Something went wrong with the universe after the Puerto Rican GOP Primary. Mitt Romney not only made an accidental relevant statement, he made an intelligent and acutely cutting statement. He pointed out that nobody with a time horizon much beyond November 2012 could cast an intelligent vote for the Democrats. His actual quote was “I don’t see how anyone who is a young person could vote for a Democrat, I’m going to be honest with you.”

I’m no fan of Mitt Romney, but when he said that, he explained what we need to be shouting from the rooftops about the American Left. They have no values, they have no vision, and they offer no future. Well, they do offer a future; it’s just not a particularly bright or promising one. The chart below gives you the details. Maintaining Barack Obama’s current budgetary practices will spend our great nation into its grave and they know it.

The Current Path Is A Highway To Hell

Why do I believe they will spend us into perdition? Well as Newt Gingrich and Rick Santorum have told us recently; past performance is a powerful indicator of future results. CBS News explains how things have gone under the first 3 and 1/3 years of Barack Obama’s Presidency.

The National Debt has now increased more during President Obama’s three years and two months in office than it did during 8 years of the George W. Bush presidency. The Debt rose $4.899 trillion during the two terms of the Bush presidency. It has now gone up $4.939 trillion since President Obama took office.

Barack Obama Wastes More in 3 Years Than GWB Did In 8. Yells "It's All Bush's Fault!!"

It would be grossly unfair to blame just Barack Obama for this deficit. It would be meaner than going on Fox News calling the poor man a Moslem! Barack Obama had plenty of help with the deficit. Despite the unequivocal language of the Congressional Budget Act of 1974, the Congressional leadership of the Democratic Party had the following things to say about the impending 2012 budget process.

“We do not need to bring a budget to the floor this year,” Reid told reporters last month, arguing that legislation setting limits on spending is sufficient. “The fact is, you don’t need a budget,” agreed fellow Democrat and House Minority Whip Steny Hoyer a few weeks ago. “We can adopt appropriations bills. We can adopt authorization policies without a budget. We already have an agreed-upon cap on spending.”

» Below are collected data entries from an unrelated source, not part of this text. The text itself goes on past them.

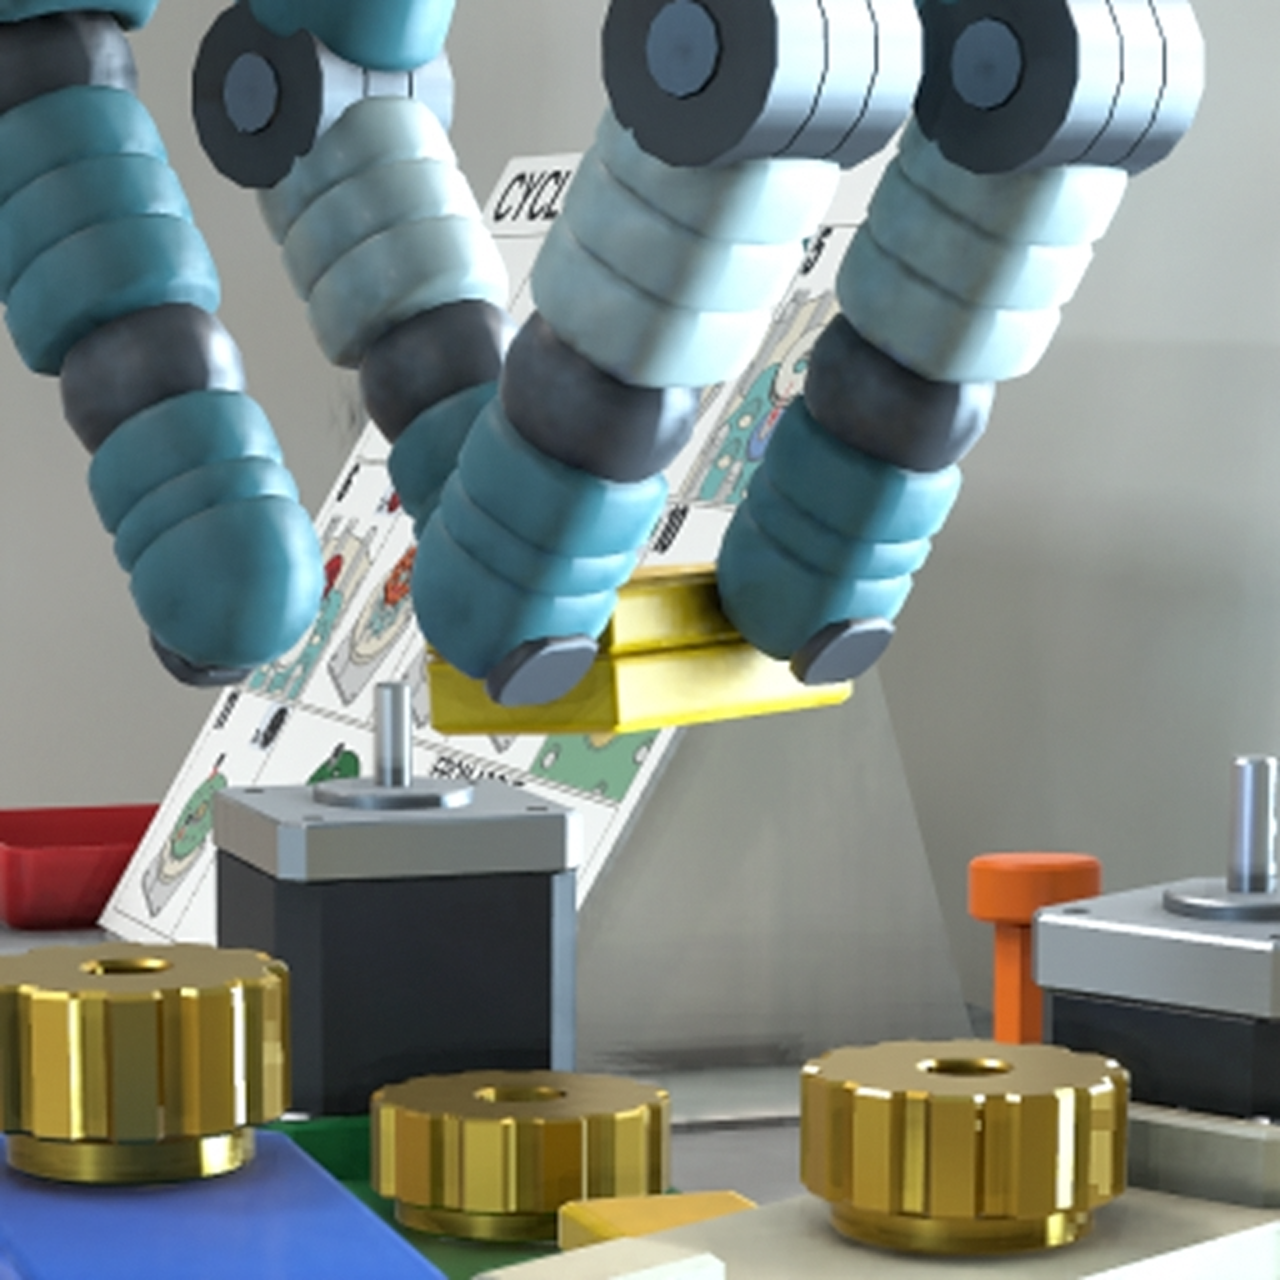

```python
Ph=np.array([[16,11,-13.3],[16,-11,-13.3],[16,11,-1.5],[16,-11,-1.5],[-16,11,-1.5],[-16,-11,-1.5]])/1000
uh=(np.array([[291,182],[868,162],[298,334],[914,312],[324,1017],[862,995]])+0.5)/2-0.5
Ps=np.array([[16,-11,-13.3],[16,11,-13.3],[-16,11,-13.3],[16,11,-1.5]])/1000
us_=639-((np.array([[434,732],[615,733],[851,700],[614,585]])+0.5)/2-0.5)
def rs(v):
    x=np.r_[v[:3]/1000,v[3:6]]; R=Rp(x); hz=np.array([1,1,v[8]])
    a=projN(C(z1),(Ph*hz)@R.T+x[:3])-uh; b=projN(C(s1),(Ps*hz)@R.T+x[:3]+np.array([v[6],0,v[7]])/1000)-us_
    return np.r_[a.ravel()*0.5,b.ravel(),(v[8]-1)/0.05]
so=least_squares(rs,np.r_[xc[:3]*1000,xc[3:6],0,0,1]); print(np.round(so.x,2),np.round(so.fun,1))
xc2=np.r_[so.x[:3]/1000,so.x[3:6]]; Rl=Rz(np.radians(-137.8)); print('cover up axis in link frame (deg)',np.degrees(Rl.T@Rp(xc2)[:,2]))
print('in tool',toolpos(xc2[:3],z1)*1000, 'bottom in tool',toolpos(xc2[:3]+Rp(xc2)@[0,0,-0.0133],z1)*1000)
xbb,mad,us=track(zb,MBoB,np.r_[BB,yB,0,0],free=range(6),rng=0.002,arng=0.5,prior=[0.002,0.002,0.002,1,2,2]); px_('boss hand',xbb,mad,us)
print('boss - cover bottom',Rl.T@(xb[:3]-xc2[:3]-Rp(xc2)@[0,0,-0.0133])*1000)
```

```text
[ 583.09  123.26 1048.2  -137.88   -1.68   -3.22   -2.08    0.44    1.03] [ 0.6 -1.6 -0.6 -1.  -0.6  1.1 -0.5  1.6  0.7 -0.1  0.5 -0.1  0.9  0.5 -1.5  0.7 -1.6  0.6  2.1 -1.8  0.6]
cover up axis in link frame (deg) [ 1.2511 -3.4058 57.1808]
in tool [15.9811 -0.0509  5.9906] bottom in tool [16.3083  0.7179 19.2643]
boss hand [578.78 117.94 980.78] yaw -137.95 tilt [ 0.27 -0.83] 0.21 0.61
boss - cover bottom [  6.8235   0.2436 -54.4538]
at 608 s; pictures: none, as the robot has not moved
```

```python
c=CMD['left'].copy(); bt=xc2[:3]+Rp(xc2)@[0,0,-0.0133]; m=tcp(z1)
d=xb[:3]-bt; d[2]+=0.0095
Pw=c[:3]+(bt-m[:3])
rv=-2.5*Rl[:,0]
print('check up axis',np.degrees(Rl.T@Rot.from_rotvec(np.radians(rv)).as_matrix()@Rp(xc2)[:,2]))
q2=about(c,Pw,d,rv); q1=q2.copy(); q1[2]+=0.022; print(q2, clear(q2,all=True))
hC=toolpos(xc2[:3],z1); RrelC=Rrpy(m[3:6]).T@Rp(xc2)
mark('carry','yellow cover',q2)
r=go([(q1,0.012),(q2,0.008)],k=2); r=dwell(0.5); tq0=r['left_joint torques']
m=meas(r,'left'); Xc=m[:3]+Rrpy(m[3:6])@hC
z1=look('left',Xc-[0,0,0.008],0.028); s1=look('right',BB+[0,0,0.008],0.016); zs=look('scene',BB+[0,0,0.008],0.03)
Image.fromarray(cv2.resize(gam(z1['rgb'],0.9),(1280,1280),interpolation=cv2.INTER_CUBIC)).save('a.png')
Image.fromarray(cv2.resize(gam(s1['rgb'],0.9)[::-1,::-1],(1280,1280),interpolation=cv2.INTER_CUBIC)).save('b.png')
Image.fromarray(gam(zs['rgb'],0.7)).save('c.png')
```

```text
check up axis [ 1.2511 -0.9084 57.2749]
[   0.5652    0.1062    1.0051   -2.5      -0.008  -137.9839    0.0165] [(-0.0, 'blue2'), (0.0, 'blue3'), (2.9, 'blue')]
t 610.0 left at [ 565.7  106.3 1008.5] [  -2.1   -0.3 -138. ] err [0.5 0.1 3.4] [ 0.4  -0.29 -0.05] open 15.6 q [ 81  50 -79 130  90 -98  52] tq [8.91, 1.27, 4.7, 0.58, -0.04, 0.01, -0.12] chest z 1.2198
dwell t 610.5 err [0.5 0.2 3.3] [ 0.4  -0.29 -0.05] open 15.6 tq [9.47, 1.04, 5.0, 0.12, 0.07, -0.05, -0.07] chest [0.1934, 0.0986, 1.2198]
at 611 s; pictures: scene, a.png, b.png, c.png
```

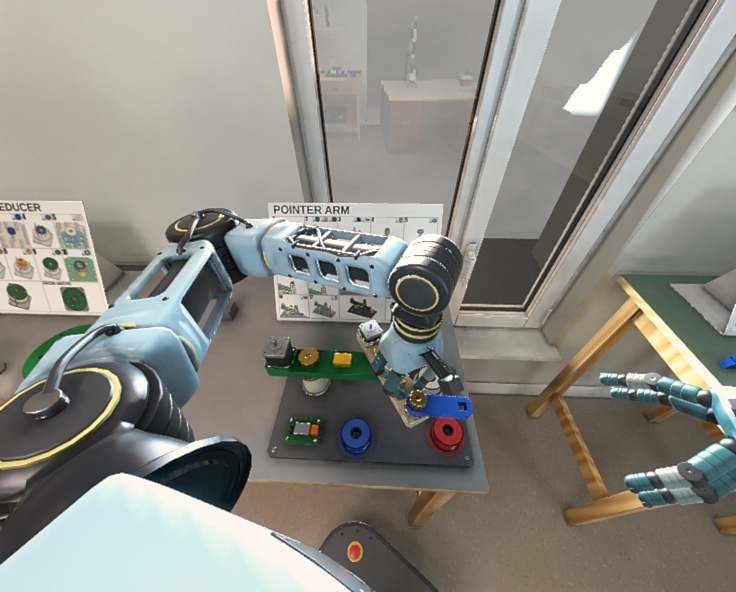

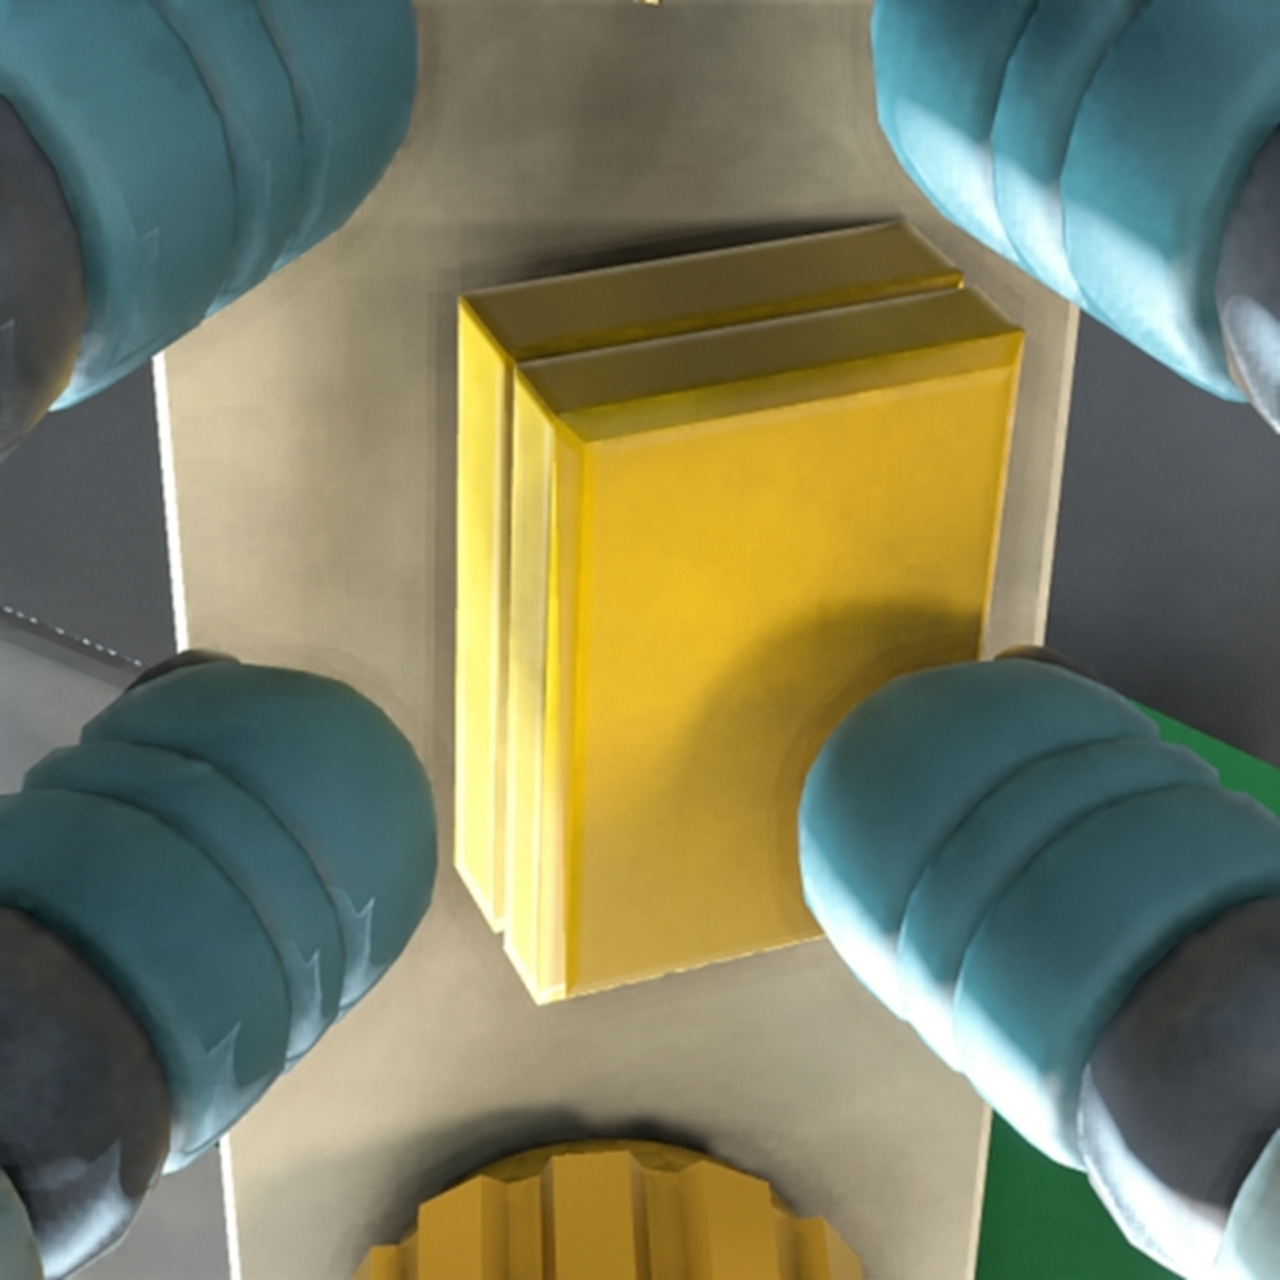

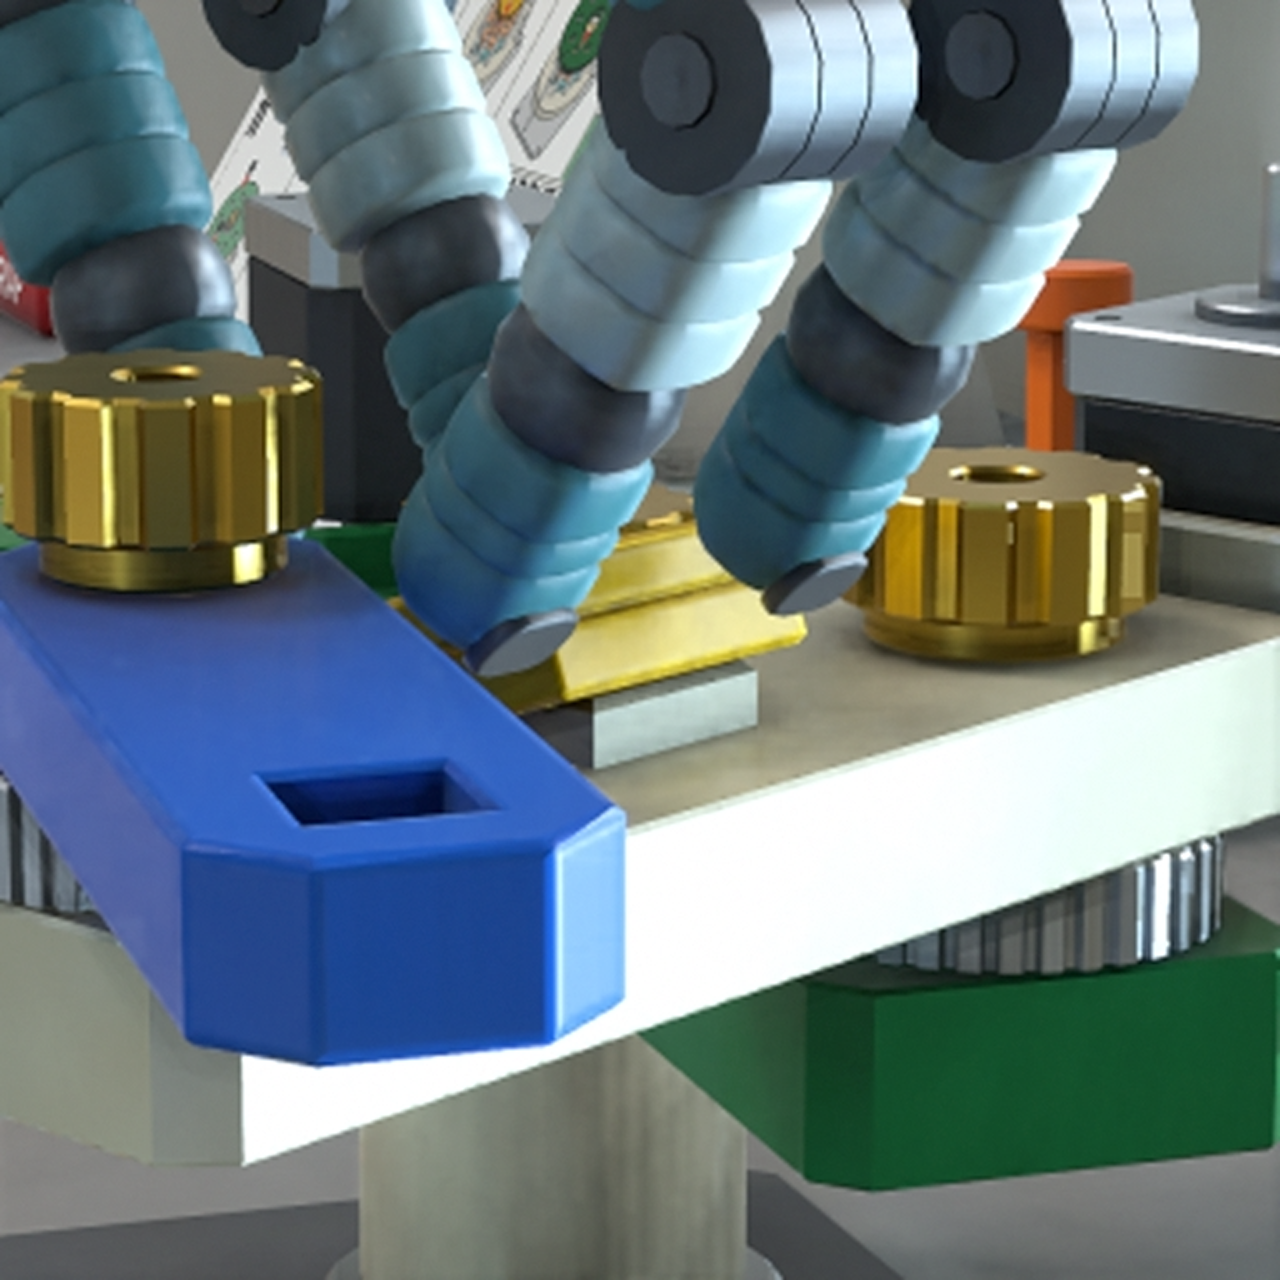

The more accurate statement of fact would be that Barack Obama, Steny Hoyer and Harry Reid do not want there to be a budget. A budget restricts your choices to something less than “all of the above”, “more than I can possibly afford” or “whatever the [barnyard epithet] gets me elected next time.” It’s always saying the magical word “No” that requires a set of nuts and a set of values.

This explains why no budget has made it to Barack Obama’s desk for 1,056 days. It explains why the US Senate has not passed one since 2009. It explains why House Minority Whip Hoyer does not want one to go up for a vote this year either.

Yet like Sisyphus, Republican Paul Ryan will try to bring Congress back into compliance with its own Federal Law. He will yet again attempt to pass his budget and cut $5.3 Tr from future domestic spending. The Democrats will predictably rerun their infamous advertisement showing him pushing Grandma Wheelchair off of a cliff. But Ryan has looked into the Abyss that is Southern Europe, and he’s seen Illinois, Rhode Island, California…(and quite possibly the other 54 states as well).

For his efforts to at least mitigate the problems of our profligacy Ryan will be castigated, stone-walled and ultimately defeated in 2012. This is when whomever we nominate needs to do more of what Mitt Romney did in his Chicago speech. When the Democrats hide from the future they arrogantly and self-righteously bluster that they represent, the Republicans need to call them on it. Those deficit charts need to be stapled to every Democratic Congressional Candidate’s forehead. This is the only way we can force our Congress to actual pass a budget. This budget is the only way to make our government actually make a choice.

Posted in News, Politics, RedStateComments Off

Budgets Force Choices.


“A budget is values,” says Douglas Holtz-Eakin, former head of the Congressional Budget Office and an adviser to John McCain’s 2008 presidential campaign. “When you put together a budget, you display where you’re going to put the nation’s resources and what you care about.”

(HT:Washingtonexaminer)

Something went wrong with the universe after the Puerto Rican GOP Primary. Mitt Romney not only made an accidental relevant statement, he made an intelligent and acutely cutting statement. He pointed out that nobody with a time horizon much beyond November 2012 could cast an intelligent vote for the Democrats. His actual quote was “I don’t see how anyone who is a young person could vote for a Democrat, I’m going to be honest with you.”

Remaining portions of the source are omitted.